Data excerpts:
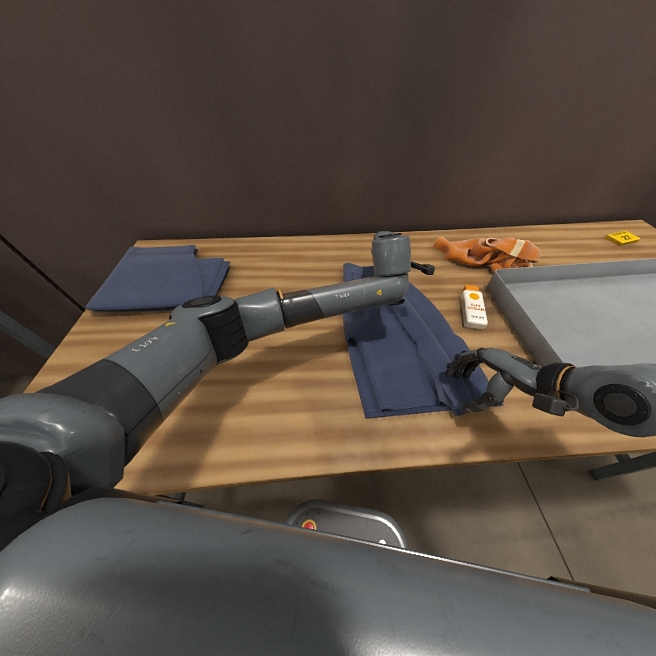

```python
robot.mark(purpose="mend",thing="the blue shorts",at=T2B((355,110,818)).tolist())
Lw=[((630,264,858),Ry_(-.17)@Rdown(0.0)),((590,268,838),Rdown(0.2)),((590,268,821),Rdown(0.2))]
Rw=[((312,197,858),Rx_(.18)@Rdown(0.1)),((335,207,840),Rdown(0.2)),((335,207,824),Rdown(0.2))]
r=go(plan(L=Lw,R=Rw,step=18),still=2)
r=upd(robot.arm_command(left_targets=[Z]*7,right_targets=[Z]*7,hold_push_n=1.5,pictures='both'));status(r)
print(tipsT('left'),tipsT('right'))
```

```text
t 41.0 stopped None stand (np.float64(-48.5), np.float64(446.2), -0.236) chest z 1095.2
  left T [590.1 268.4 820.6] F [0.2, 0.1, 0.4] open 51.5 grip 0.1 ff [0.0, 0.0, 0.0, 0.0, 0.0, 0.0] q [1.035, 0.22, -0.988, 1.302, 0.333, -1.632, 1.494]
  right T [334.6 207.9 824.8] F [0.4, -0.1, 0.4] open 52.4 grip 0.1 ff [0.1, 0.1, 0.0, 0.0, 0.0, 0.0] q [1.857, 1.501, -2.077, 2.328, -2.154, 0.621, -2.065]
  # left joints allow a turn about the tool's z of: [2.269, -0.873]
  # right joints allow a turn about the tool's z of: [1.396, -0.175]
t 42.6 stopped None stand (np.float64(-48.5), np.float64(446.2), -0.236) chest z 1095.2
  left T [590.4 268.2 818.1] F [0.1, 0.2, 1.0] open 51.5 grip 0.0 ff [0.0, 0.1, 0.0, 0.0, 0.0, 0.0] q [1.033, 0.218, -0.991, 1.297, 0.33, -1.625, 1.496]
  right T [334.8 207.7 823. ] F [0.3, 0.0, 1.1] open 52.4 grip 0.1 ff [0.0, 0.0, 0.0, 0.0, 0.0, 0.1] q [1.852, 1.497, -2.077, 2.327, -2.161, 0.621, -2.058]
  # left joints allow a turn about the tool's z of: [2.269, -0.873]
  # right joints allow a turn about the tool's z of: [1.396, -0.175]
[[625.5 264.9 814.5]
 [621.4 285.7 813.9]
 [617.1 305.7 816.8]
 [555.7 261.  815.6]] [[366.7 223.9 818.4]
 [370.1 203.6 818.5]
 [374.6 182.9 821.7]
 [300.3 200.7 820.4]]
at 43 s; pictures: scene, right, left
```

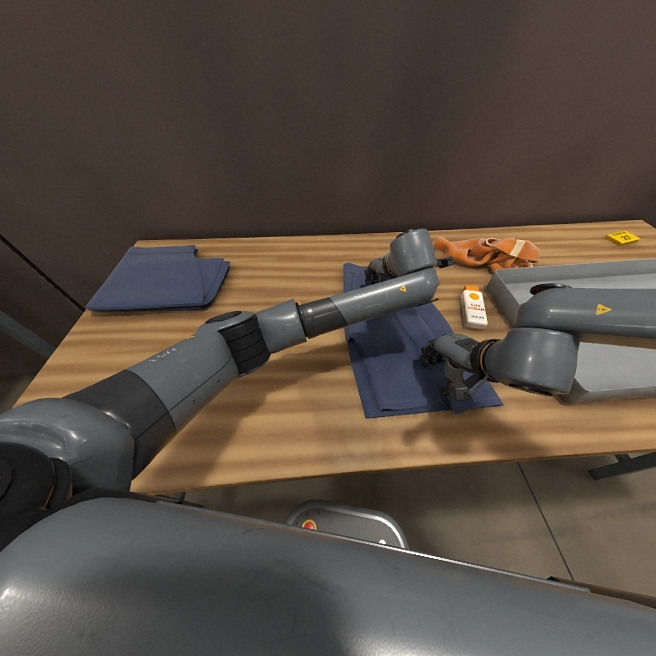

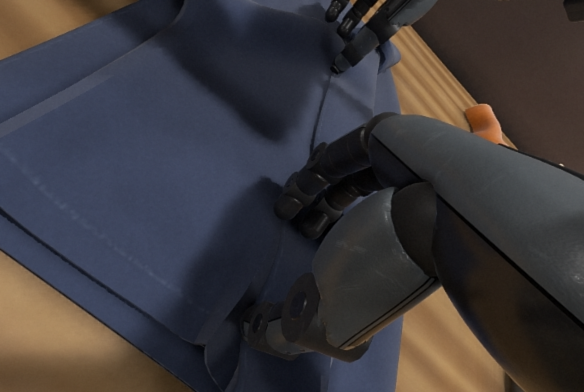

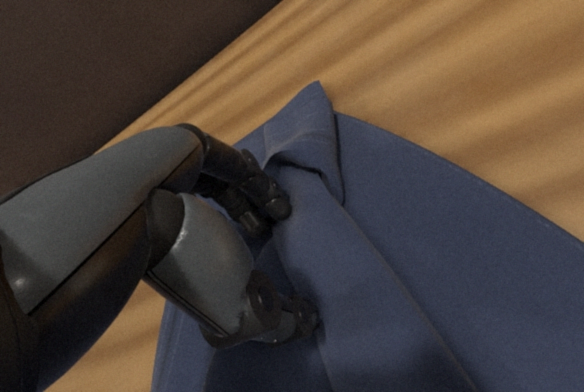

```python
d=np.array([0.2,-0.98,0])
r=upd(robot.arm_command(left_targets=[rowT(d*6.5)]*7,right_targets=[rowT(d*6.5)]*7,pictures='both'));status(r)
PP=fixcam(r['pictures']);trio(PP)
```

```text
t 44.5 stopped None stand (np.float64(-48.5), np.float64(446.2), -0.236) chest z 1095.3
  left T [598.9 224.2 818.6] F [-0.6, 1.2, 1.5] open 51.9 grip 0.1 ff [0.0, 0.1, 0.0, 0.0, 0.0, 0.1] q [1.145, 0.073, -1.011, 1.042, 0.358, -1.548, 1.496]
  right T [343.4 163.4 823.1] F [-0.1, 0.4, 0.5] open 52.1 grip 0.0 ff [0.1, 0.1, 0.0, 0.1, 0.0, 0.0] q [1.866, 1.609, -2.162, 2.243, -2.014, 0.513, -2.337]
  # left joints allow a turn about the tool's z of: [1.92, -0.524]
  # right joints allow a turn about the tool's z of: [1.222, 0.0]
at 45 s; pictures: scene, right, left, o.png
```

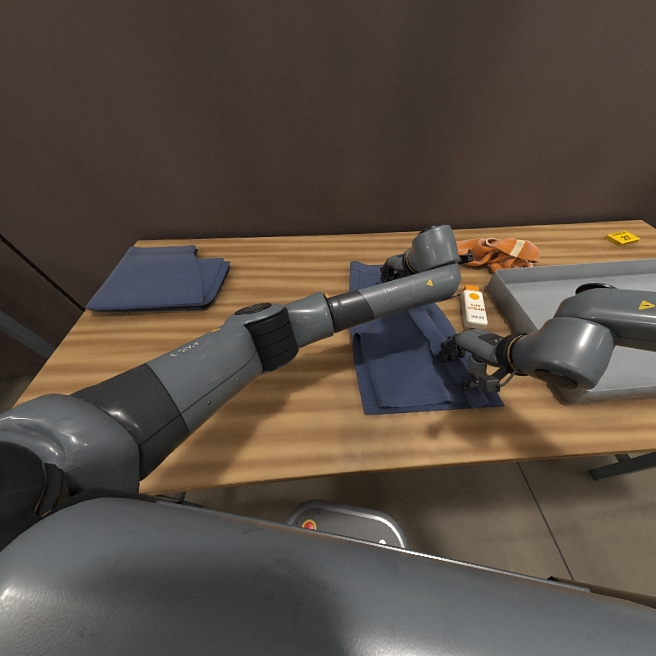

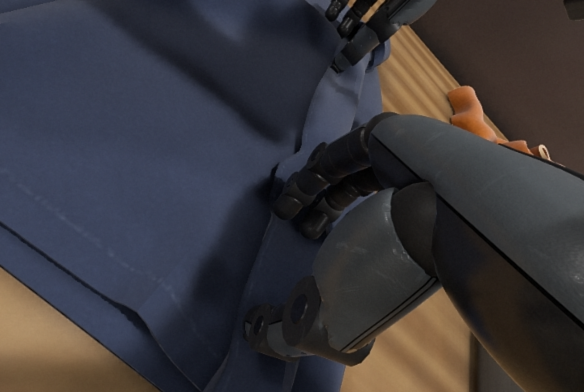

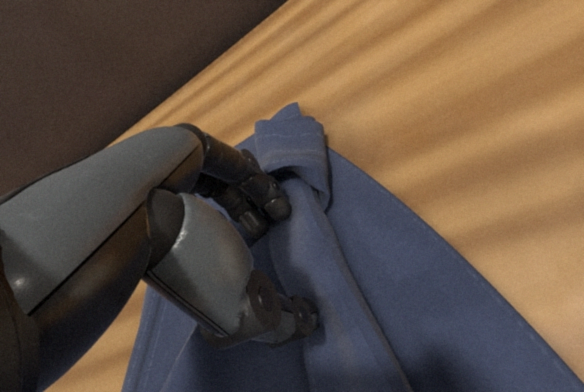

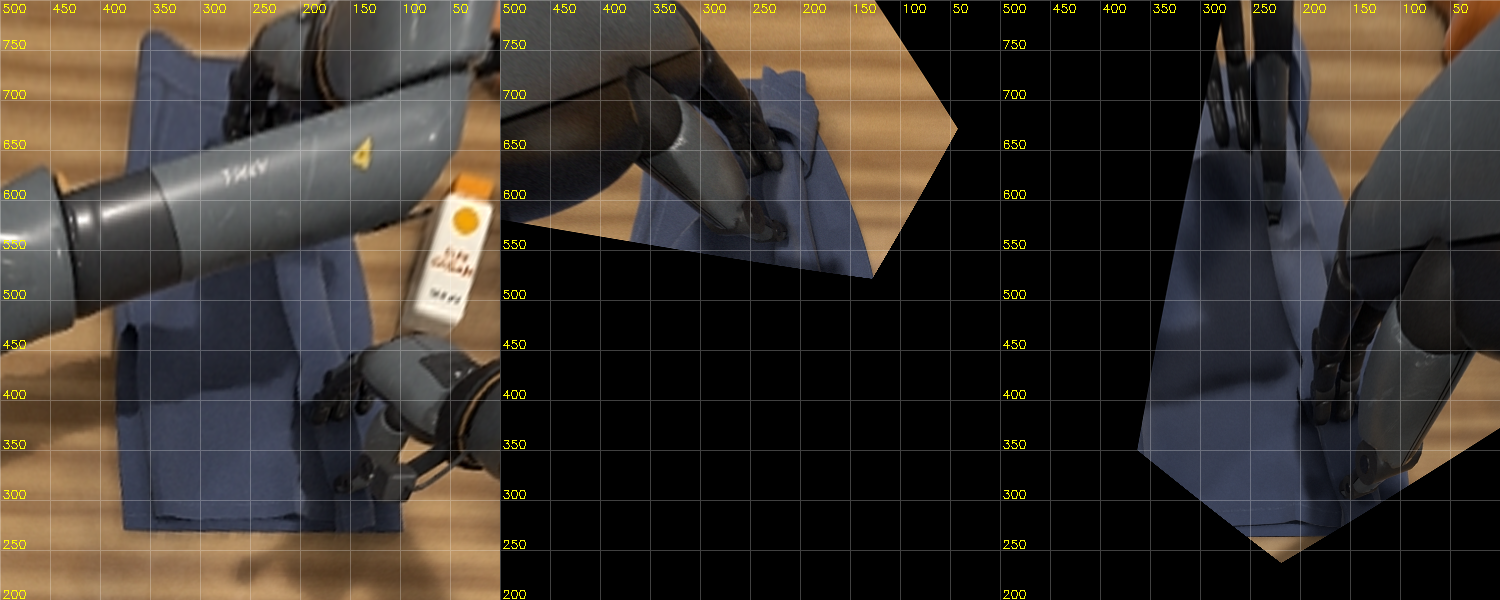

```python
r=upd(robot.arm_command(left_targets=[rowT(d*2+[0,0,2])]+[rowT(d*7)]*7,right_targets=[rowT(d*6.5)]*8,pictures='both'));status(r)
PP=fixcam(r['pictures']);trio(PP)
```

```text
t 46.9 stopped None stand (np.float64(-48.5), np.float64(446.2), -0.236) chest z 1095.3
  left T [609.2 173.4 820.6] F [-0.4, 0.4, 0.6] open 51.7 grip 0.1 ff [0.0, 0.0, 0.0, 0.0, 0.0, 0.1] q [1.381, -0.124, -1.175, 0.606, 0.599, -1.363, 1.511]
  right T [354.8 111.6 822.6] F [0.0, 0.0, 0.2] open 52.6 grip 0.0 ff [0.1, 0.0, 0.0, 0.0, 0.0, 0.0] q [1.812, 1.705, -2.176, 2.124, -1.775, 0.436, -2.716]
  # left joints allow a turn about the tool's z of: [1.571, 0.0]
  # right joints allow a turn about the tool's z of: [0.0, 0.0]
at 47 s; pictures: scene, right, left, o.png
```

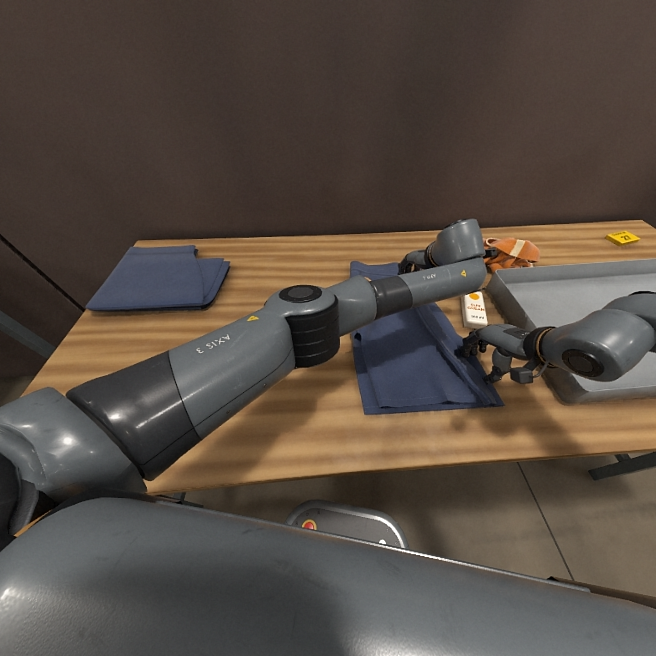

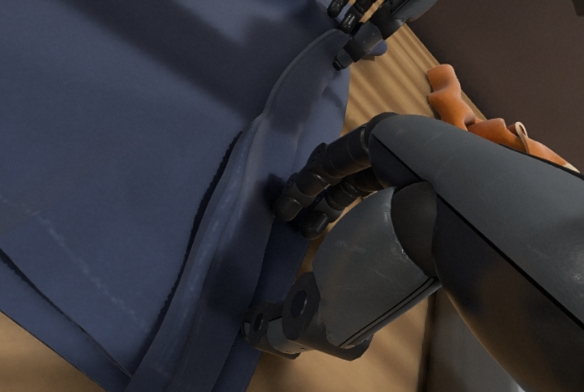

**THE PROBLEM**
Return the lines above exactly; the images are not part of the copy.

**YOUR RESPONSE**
```python
robot.mark(purpose="mend",thing="the blue shorts",at=T2B((355,110,818)).tolist())
Lw=[((630,264,858),Ry_(-.17)@Rdown(0.0)),((590,268,838),Rdown(0.2)),((590,268,821),Rdown(0.2))]
Rw=[((312,197,858),Rx_(.18)@Rdown(0.1)),((335,207,840),Rdown(0.2)),((335,207,824),Rdown(0.2))]
r=go(plan(L=Lw,R=Rw,step=18),still=2)
r=upd(robot.arm_command(left_targets=[Z]*7,right_targets=[Z]*7,hold_push_n=1.5,pictures='both'));status(r)
print(tipsT('left'),tipsT('right'))
```

```text
t 41.0 stopped None stand (np.float64(-48.5), np.float64(446.2), -0.236) chest z 1095.2
  left T [590.1 268.4 820.6] F [0.2, 0.1, 0.4] open 51.5 grip 0.1 ff [0.0, 0.0, 0.0, 0.0, 0.0, 0.0] q [1.035, 0.22, -0.988, 1.302, 0.333, -1.632, 1.494]
  right T [334.6 207.9 824.8] F [0.4, -0.1, 0.4] open 52.4 grip 0.1 ff [0.1, 0.1, 0.0, 0.0, 0.0, 0.0] q [1.857, 1.501, -2.077, 2.328, -2.154, 0.621, -2.065]
  # left joints allow a turn about the tool's z of: [2.269, -0.873]
  # right joints allow a turn about the tool's z of: [1.396, -0.175]
t 42.6 stopped None stand (np.float64(-48.5), np.float64(446.2), -0.236) chest z 1095.2
  left T [590.4 268.2 818.1] F [0.1, 0.2, 1.0] open 51.5 grip 0.0 ff [0.0, 0.1, 0.0, 0.0, 0.0, 0.0] q [1.033, 0.218, -0.991, 1.297, 0.33, -1.625, 1.496]
  right T [334.8 207.7 823. ] F [0.3, 0.0, 1.1] open 52.4 grip 0.1 ff [0.0, 0.0, 0.0, 0.0, 0.0, 0.1] q [1.852, 1.497, -2.077, 2.327, -2.161, 0.621, -2.058]
  # left joints allow a turn about the tool's z of: [2.269, -0.873]
  # right joints allow a turn about the tool's z of: [1.396, -0.175]
[[625.5 264.9 814.5]
 [621.4 285.7 813.9]
 [617.1 305.7 816.8]
 [555.7 261.  815.6]] [[366.7 223.9 818.4]
 [370.1 203.6 818.5]
 [374.6 182.9 821.7]
 [300.3 200.7 820.4]]
at 43 s; pictures: scene, right, left
```




```python
d=np.array([0.2,-0.98,0])
r=upd(robot.arm_command(left_targets=[rowT(d*6.5)]*7,right_targets=[rowT(d*6.5)]*7,pictures='both'));status(r)
PP=fixcam(r['pictures']);trio(PP)
```

```text
t 44.5 stopped None stand (np.float64(-48.5), np.float64(446.2), -0.236) chest z 1095.3
  left T [598.9 224.2 818.6] F [-0.6, 1.2, 1.5] open 51.9 grip 0.1 ff [0.0, 0.1, 0.0, 0.0, 0.0, 0.1] q [1.145, 0.073, -1.011, 1.042, 0.358, -1.548, 1.496]
  right T [343.4 163.4 823.1] F [-0.1, 0.4, 0.5] open 52.1 grip 0.0 ff [0.1, 0.1, 0.0, 0.1, 0.0, 0.0] q [1.866, 1.609, -2.162, 2.243, -2.014, 0.513, -2.337]
  # left joints allow a turn about the tool's z of: [1.92, -0.524]
  # right joints allow a turn about the tool's z of: [1.222, 0.0]
at 45 s; pictures: scene, right, left, o.png
```





```python
r=upd(robot.arm_command(left_targets=[rowT(d*2+[0,0,2])]+[rowT(d*7)]*7,right_targets=[rowT(d*6.5)]*8,pictures='both'));status(r)
PP=fixcam(r['pictures']);trio(PP)
```

```text
t 46.9 stopped None stand (np.float64(-48.5), np.float64(446.2), -0.236) chest z 1095.3
  left T [609.2 173.4 820.6] F [-0.4, 0.4, 0.6] open 51.7 grip 0.1 ff [0.0, 0.0, 0.0, 0.0, 0.0, 0.1] q [1.381, -0.124, -1.175, 0.606, 0.599, -1.363, 1.511]
  right T [354.8 111.6 822.6] F [0.0, 0.0, 0.2] open 52.6 grip 0.0 ff [0.1, 0.0, 0.0, 0.0, 0.0, 0.0] q [1.812, 1.705, -2.176, 2.124, -1.775, 0.436, -2.716]
  # left joints allow a turn about the tool's z of: [1.571, 0.0]
  # right joints allow a turn about the tool's z of: [0.0, 0.0]
at 47 s; pictures: scene, right, left, o.png
```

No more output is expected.